Vamos a outras provas de que a Kiera Cass não lê livros desse gênero, de realeza ou fantasia? Como é possível que o reino vizinho sabe exatamente todas as ramificações da primeira família real que teve séculos antes, enquanto Coroa é um país cujo rei não tem filho, irmãos, tios, primos de segundo, terceiro, quarto, vigésimo grau querendo o trono? Tudo bem, vamos fingir que não tem mesmo, que os herdeiros foram mortos ou castrados para não terem filhos e que a linha só rendeu uma única pessoa estúpida o suficiente para morrer tropeçando e caindo em sua própria espada. Como é possível não ter uma única família nobre com poder e dinheiro suficiente para querer o trono? Como ninguém ali questiona o direito da Hollis ao trono quando todos estavam presentes quando ela disse que se recusava a ser a esposa do rei? Como ninguém ali tem ambição suficiente para querer tomar a coroa?
Sei que já pedi demais para vocês, mas vamos fingir de novo que, tá, Coroa é o país mais inocente do universo e não existem famílias da nobreza que querem poder (além dos pais de Hollis, que queriam tanto que a casaram com o cara que ela não queria, já que eles morreram). Não faz sentido nenhum uma rainha-consorte sem uma gota de linhagem real em seu sangue, nem do país em questão e nem de lugar nenhum, só rainha porque casou com o rei, virar monarca sem apoio, sem influência, sem experiência e nem nada. Não faz.
E sabe como eu sei disso tudo? Eu leio livros desse gênero. Leio muitos, aliás, faço pesquisas sobre regras da realeza e de linhagens para meus próprios livros e, mesmo se não lesse ou não fizesse, sei o que é ambição humana. Sei que tem sempre alguém que quer poder.

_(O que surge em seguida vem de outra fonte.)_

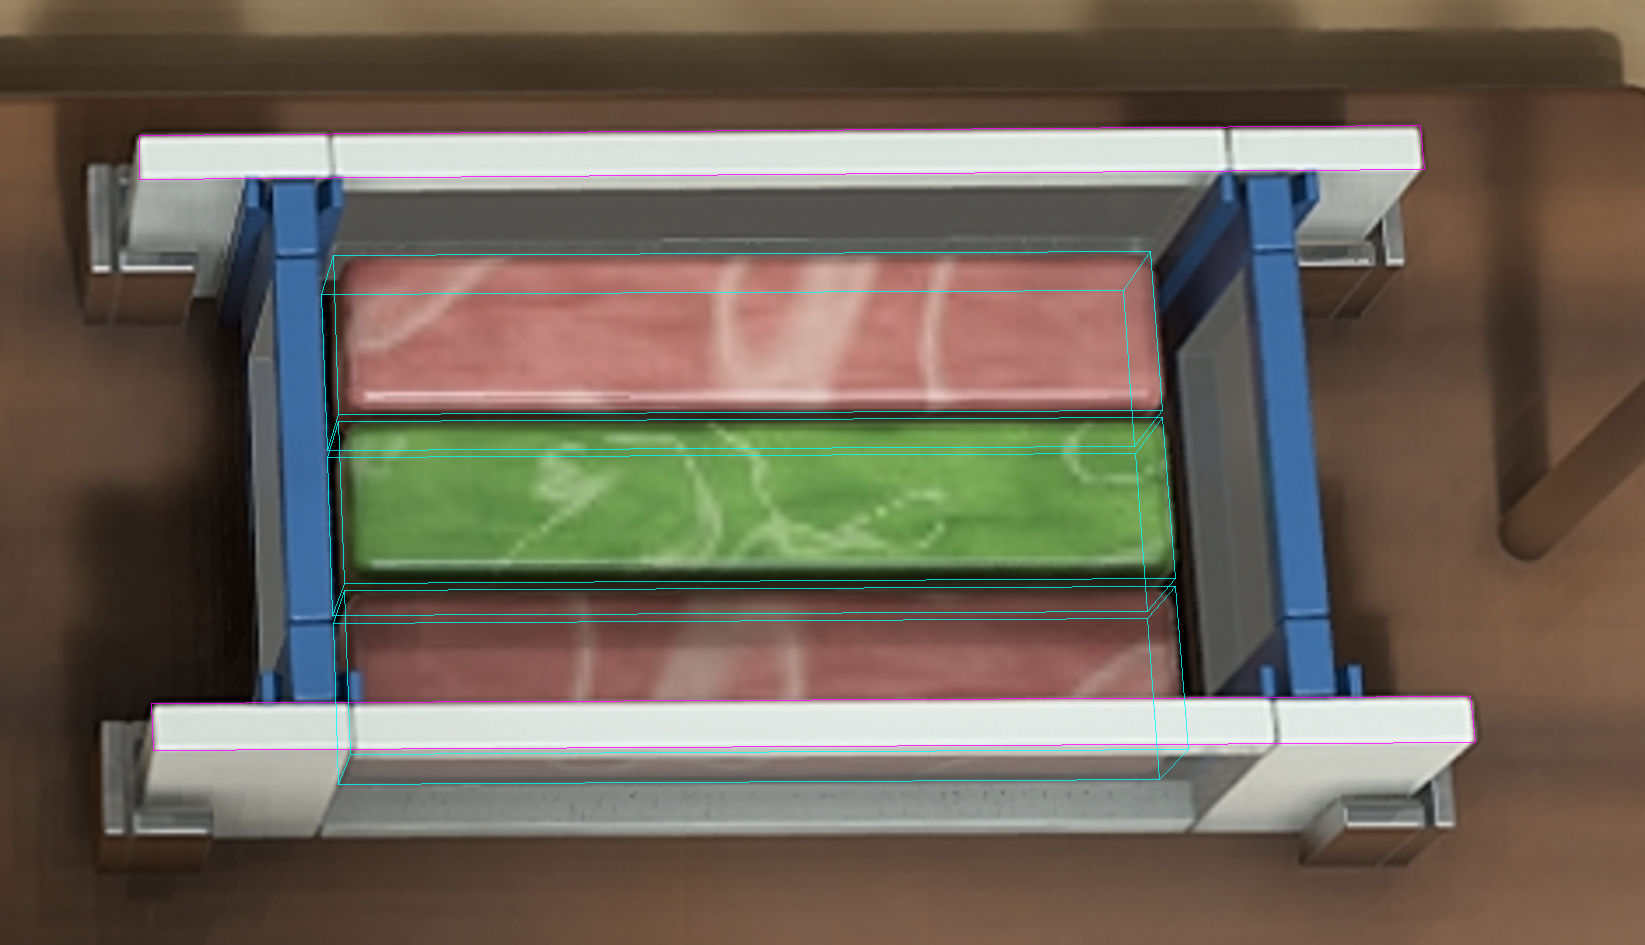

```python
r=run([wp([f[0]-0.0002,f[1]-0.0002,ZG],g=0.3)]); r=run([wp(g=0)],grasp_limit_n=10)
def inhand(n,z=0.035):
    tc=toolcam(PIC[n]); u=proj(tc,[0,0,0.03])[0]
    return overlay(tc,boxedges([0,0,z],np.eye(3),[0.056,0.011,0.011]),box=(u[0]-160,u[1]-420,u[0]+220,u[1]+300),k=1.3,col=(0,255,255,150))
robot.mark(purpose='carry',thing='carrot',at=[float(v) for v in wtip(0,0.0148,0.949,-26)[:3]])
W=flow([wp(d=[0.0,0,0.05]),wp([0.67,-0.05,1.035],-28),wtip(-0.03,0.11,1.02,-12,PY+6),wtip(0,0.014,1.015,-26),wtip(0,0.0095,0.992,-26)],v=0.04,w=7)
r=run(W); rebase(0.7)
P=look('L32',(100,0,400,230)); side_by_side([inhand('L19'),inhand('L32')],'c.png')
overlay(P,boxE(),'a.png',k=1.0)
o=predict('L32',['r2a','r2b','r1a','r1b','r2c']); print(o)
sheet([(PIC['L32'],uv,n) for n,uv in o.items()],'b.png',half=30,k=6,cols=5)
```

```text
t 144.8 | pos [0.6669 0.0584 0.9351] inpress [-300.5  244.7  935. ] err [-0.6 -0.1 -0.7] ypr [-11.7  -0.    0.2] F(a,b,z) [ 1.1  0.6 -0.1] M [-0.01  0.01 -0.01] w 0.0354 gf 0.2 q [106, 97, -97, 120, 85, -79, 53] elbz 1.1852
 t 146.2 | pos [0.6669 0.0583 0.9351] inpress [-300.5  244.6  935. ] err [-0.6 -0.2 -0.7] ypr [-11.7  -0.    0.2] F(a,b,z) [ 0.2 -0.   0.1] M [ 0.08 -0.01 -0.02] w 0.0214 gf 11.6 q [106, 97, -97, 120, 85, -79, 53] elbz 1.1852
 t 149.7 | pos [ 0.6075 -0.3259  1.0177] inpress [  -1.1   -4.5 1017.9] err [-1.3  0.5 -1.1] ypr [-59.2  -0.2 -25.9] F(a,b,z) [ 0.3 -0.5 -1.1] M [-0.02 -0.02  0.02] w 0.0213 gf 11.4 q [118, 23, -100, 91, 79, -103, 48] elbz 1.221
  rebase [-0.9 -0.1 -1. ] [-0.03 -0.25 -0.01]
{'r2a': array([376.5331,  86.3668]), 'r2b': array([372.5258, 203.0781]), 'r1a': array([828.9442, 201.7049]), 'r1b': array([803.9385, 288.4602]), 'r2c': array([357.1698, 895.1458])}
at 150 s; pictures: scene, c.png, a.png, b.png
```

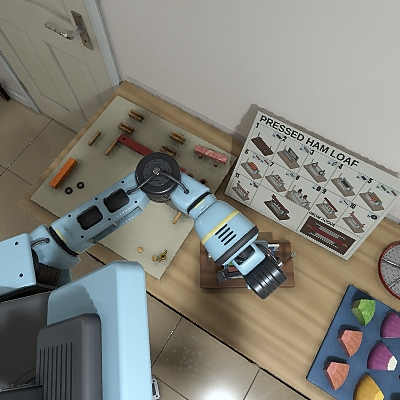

Depois de rir do tanto que todos esses acontecimentos são ridículos, tive que passar por mais cenas da Hollis se fazendo de rainha incrível e necessária para o país (mesmo que ela não tivesse a menor noção sobre nada de útil para um monarca) até ela parar com seu sofrimento sobre estar afastada do amor da sua vida por ele ser rei de outro país. E só parou, porque teve a brilhante ideia de se casar com ele e juntar os dois países.
Nem vou questionar como as pessoas desses países foram de matar uma à outra durante anos e se odiar tanto, que no começo do livro Etan discutia com Hollis se ela mencionasse um costume de seu país, a aceitar que seriam unidos. Não vou, porque já nem tenho energia para continuar analisando esse livro.
Ou seja, o livro é ruim, muito ruim. Se você já leu algum outro livro de fantasia ou realeza nesse estilo, vai achar esse ridículo, porque ele é. Espero de verdade que a editora e a agente da Kiera Cass só incentivem um projeto futuro dela se ele for minimamente aceitável, porque continuar com livros nesse nível aqui vai ser complicado.
E boa sorte para quem decidir ler mesmo depois dessa resenha!